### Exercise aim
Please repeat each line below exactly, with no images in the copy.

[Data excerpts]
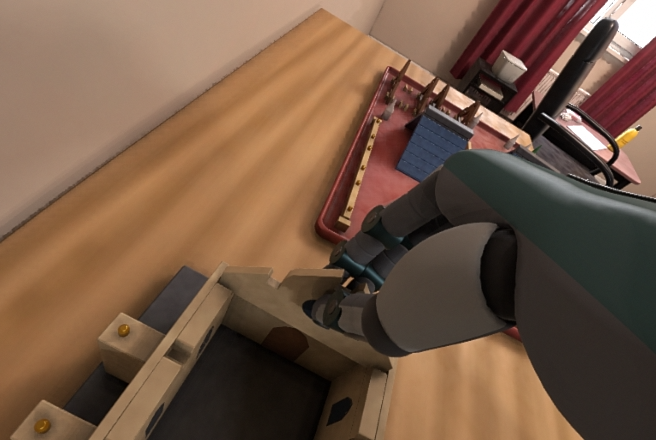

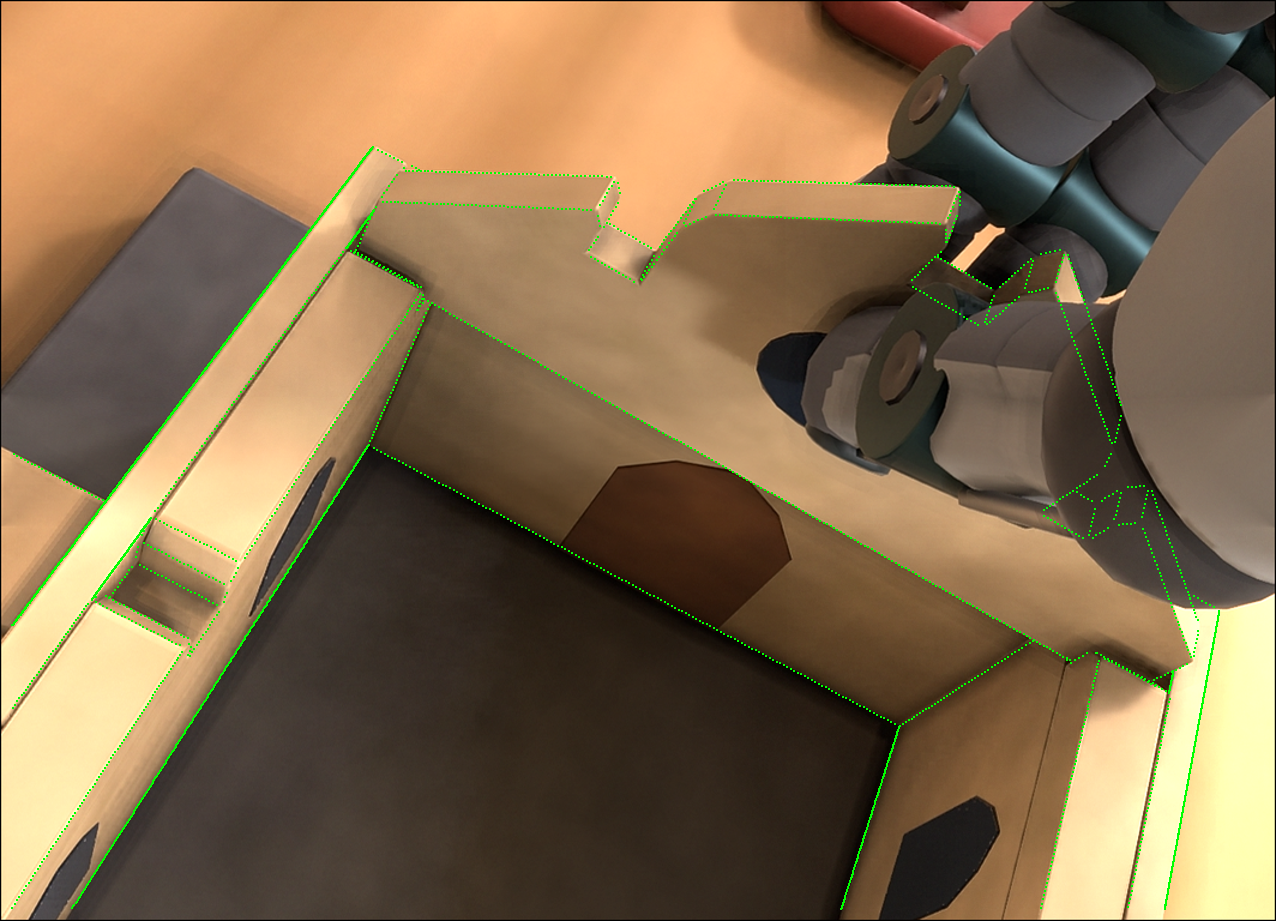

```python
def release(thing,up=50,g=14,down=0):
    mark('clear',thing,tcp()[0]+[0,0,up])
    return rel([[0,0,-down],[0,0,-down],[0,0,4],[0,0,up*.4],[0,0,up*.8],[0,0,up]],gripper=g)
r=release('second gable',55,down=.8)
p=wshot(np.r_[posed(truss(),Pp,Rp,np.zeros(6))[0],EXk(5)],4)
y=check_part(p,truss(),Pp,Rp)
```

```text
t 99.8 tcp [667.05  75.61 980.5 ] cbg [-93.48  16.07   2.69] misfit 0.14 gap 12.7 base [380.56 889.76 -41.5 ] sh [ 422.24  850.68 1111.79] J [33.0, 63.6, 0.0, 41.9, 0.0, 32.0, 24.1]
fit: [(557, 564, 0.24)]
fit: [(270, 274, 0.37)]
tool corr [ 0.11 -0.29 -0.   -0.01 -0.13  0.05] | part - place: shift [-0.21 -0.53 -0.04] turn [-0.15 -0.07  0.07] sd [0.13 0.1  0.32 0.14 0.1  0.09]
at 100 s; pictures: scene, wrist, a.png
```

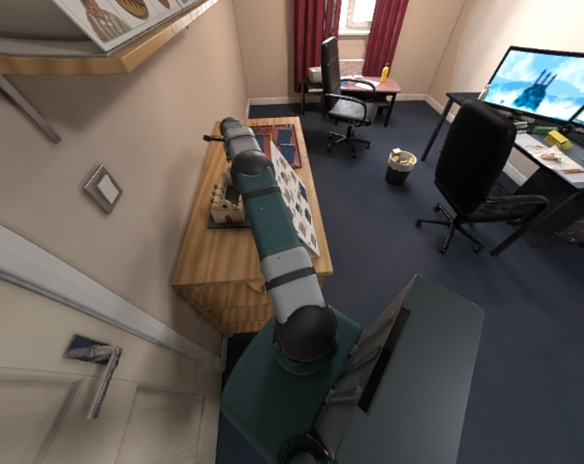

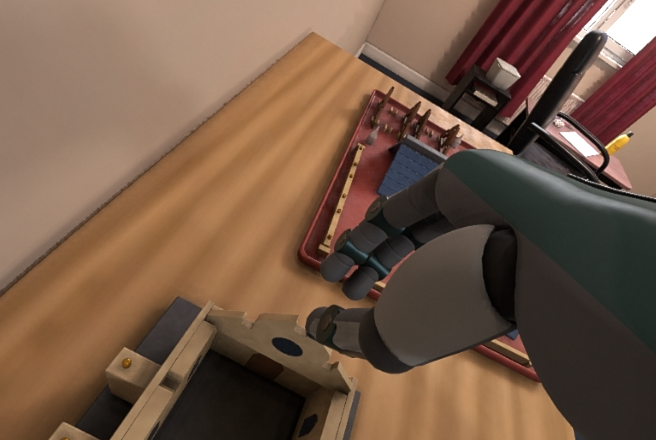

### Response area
```python
def release(thing,up=50,g=14,down=0):
    mark('clear',thing,tcp()[0]+[0,0,up])
    return rel([[0,0,-down],[0,0,-down],[0,0,4],[0,0,up*.4],[0,0,up*.8],[0,0,up]],gripper=g)
r=release('second gable',55,down=.8)
p=wshot(np.r_[posed(truss(),Pp,Rp,np.zeros(6))[0],EXk(5)],4)
y=check_part(p,truss(),Pp,Rp)
```

```text
t 99.8 tcp [667.05  75.61 980.5 ] cbg [-93.48  16.07   2.69] misfit 0.14 gap 12.7 base [380.56 889.76 -41.5 ] sh [ 422.24  850.68 1111.79] J [33.0, 63.6, 0.0, 41.9, 0.0, 32.0, 24.1]
fit: [(557, 564, 0.24)]
fit: [(270, 274, 0.37)]
tool corr [ 0.11 -0.29 -0.   -0.01 -0.13  0.05] | part - place: shift [-0.21 -0.53 -0.04] turn [-0.15 -0.07  0.07] sd [0.13 0.1  0.32 0.14 0.1  0.09]
at 100 s; pictures: scene, wrist, a.png
```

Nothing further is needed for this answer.